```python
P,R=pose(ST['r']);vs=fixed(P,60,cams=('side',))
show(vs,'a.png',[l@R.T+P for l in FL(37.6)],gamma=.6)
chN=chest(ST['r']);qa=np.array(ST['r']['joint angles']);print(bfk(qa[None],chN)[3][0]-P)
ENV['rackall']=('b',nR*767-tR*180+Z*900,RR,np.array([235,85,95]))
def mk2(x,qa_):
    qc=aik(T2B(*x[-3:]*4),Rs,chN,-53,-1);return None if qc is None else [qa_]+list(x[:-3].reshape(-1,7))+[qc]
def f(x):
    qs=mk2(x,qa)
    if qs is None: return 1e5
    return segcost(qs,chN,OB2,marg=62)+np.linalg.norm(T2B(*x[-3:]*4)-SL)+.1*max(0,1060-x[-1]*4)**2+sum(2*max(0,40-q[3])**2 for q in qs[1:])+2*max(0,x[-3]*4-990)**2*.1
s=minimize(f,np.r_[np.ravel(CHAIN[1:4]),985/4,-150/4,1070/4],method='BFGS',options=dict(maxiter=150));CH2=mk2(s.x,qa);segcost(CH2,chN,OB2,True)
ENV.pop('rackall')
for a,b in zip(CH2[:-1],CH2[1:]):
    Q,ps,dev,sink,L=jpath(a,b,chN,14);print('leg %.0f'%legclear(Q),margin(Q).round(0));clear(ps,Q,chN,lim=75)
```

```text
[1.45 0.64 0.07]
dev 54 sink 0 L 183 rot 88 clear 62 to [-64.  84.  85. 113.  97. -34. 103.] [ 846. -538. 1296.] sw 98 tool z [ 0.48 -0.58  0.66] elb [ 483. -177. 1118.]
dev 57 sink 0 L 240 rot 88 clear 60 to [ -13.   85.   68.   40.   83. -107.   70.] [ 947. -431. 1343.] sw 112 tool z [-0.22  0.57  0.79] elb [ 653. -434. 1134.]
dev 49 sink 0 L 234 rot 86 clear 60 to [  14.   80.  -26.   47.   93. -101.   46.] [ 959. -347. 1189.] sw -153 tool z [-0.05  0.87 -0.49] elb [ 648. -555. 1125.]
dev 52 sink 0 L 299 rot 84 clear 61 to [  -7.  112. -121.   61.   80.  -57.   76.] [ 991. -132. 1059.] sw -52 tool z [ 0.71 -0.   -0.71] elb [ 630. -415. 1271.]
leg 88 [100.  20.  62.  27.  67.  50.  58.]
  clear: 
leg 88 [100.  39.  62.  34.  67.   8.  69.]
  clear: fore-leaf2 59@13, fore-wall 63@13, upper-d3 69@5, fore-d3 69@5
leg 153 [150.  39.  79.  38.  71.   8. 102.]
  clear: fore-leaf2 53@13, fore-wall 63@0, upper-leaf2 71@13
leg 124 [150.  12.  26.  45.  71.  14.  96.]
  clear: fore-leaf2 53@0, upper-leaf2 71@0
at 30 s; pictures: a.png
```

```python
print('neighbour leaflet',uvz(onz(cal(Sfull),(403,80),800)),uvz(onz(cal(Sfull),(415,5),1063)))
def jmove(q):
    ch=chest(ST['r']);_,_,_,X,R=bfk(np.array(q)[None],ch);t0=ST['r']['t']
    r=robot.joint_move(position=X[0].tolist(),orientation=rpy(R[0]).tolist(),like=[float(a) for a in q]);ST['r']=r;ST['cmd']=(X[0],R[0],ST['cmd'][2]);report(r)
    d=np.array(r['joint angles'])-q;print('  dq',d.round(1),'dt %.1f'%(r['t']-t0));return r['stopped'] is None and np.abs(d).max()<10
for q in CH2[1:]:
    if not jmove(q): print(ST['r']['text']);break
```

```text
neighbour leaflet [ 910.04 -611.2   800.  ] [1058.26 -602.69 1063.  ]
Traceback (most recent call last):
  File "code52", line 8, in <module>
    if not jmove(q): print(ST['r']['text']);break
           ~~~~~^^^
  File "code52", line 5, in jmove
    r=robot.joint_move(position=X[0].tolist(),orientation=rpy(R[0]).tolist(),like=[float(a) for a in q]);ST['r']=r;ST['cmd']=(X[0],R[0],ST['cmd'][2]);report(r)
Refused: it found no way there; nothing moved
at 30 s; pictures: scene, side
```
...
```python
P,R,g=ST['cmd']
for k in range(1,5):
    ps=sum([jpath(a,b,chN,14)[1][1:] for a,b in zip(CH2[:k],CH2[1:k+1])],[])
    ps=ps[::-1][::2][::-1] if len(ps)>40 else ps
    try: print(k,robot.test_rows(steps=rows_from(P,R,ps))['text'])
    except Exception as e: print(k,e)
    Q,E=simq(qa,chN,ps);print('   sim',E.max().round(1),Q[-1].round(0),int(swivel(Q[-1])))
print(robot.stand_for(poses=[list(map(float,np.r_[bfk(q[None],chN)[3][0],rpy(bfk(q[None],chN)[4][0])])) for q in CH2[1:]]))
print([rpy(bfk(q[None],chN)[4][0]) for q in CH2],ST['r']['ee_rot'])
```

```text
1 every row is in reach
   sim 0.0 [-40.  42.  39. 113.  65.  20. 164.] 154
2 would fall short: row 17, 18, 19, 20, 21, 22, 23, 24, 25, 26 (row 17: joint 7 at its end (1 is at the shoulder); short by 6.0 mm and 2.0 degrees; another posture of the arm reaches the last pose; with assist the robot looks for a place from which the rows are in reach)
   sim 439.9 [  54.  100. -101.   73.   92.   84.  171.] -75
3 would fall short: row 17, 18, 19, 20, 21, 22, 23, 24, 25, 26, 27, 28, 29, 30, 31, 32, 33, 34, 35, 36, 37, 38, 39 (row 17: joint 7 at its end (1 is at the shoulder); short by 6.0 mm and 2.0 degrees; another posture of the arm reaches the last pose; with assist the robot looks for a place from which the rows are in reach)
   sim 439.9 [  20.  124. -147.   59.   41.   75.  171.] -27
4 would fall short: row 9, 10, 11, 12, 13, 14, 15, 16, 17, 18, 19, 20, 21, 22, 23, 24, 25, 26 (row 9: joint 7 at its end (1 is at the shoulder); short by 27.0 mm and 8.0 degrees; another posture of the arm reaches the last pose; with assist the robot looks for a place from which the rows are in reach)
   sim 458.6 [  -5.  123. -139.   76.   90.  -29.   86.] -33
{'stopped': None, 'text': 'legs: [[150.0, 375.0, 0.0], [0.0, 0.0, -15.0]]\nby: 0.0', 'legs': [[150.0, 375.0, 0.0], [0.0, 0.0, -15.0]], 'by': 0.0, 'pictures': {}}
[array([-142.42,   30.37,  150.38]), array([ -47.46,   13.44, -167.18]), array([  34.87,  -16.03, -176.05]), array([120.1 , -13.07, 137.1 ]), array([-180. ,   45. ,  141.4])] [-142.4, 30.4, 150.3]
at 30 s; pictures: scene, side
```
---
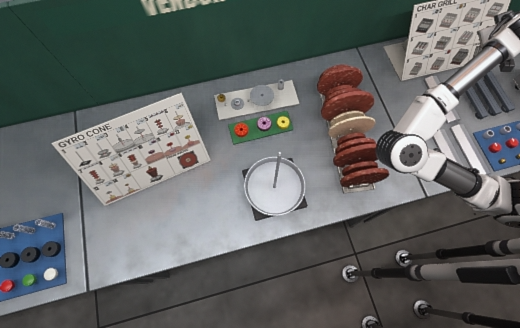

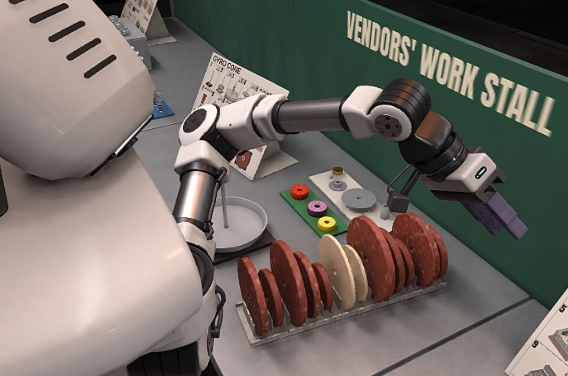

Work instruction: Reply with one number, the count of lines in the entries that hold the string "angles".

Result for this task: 2